Company Overview
NACCO Industries, Inc. operates within the energy sector, specifically focusing on the thermal coal industry through its natural resources business. The company's operational scope is divided into three primary segments: Utility Coal Mining, Contract Mining, and Minerals and Royalties, where the Utility Coal Mining segment executes surface coal mining operations under long-term contracts for power plants. As of the latest available data, the company holds a market capitalization of $386.52M and generates annual revenue of $277.20M. The organization employs approximately 600 individuals to support its mining and royalty operations. These valuation and revenue figures indicate that NACCO Industries is a mid-sized entity within the thermal coal landscape, balancing significant operational scale with a market capitalization that reflects its niche position in the utility power supply chain. The combination of a relatively small workforce of 600 employees and a revenue stream exceeding $277 million suggests a capital-intensive business model where asset efficiency is paramount for maintaining profitability in a specialized industrial sector.
Financial Health
The company reported a total revenue of $277.20M over the trailing twelve months, resulting in a net income of $17.57M and an EBITDA of -$15,308,000. The substantial gap between positive net income and negative EBITDA reveals a distinct cost structure where interest expenses are high enough to turn an operational loss into a reported profit, a situation often seen in leveraged mining companies. Free cash flow stands at -$21,876,876, which indicates that the company is currently consuming cash rather than generating it, thereby limiting its financial flexibility for capital expenditures or internal reinvestment without external financing. Margin analysis shows a gross margin of 13.9%, an operating margin of -11.7%, and a profit margin of 6.3%; the negative operating margin signals that operating expenses are exceeding gross profits, while the positive profit margin is entirely dependent on non-operating income to offset these operational deficits. The balance sheet presents a complex picture with $49.71M in cash available against $111.31M in total debt, supported by a debt-to-equity ratio of 25.93, which classifies the balance sheet as highly leveraged rather than conservative. Liquidity is supported by a current ratio of 3.09, indicating that the company possesses more than three times the current assets necessary to cover its short-term liabilities. Return on equity stands at 4.2% while return on assets is -3.9%, suggesting that management is generating limited returns on shareholder capital and that the asset base is currently contributing to a loss on a pre-financing basis.
Valuation Assessment
The trailing twelve-month P/E ratio is 21.83, while the forward P/E ratio is not available due to the lack of projected earnings growth.

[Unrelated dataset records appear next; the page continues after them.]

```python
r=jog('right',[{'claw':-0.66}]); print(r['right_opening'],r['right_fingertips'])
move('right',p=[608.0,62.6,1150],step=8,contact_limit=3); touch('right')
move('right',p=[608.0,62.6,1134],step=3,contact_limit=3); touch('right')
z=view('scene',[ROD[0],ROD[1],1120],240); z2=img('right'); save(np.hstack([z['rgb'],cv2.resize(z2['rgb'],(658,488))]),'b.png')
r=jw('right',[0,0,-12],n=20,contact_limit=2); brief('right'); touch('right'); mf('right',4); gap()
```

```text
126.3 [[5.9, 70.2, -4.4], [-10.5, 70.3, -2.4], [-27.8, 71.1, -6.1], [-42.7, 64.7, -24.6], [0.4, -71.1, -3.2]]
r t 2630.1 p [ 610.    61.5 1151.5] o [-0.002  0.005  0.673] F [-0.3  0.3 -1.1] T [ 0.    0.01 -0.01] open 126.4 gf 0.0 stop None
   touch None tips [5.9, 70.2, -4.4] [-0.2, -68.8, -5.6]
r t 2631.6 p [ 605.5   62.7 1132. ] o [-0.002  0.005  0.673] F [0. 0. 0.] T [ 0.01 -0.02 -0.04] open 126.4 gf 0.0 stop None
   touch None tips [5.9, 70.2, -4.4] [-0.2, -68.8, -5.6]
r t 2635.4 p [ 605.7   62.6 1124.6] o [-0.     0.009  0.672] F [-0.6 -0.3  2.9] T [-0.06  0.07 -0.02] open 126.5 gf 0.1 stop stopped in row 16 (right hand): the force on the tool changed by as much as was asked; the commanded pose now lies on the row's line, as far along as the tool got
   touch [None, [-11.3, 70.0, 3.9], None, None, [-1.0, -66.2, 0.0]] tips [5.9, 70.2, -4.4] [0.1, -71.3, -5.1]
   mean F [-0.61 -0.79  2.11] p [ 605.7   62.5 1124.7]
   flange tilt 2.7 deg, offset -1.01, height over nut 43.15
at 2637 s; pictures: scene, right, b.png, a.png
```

The absence of a forward P/E metric implies that the market cannot currently value the stock based on expected future earnings, likely due to the negative EBITDA and the uncertainty surrounding the trajectory of earnings in the thermal coal sector. The price-to-book ratio is 0.89, indicating that the market values the company at less than its net book value, suggesting a market discount that may reflect the risks associated with the thermal coal industry or the current operational losses. Alternative valuation metrics further highlight this discount, with a price-to-sales ratio of 1.39 and an EV/EBITDA of -29.27; these figures suggest that traditional multiple-based valuation methods are distorted by negative earnings and high leverage. Regarding price metrics, the stock has a 52-week high of $59.42 and a 52-week low of $30.00; without a specific current price in the provided facts to calculate the exact percentage, the trading range demonstrates significant volatility over the last year with a range of $29.42. The beta value is 0.45, which indicates that the stock price volatility is significantly lower than the broader market, behaving with less sensitivity to general market movements compared to the typical equity.
Growth & Income
Revenue growth year-over-year is -5.2%, while earnings growth is not available for comparison. The negative revenue growth indicates a contraction in top-line sales, and the lack of available earnings growth data prevents a direct comparison of earnings velocity versus revenue velocity, though the negative revenue trend generally pressures earnings potential. As a dividend payer, the company offers a dividend yield of 2.0% with a payout ratio of 41.9%. This payout ratio, derived from net income, suggests that the company is distributing a portion of its profits, but the sustainability of this yield is contingent upon the ability to maintain profitability amidst negative operating margins and negative free cash flow. The overall growth and income profile for NACCO Industries is characterized by revenue contraction and a reliance on existing cash reserves and potentially non-operating income to fund a modest dividend payout while managing significant debt obligations in a capital-intensive thermal coal environment.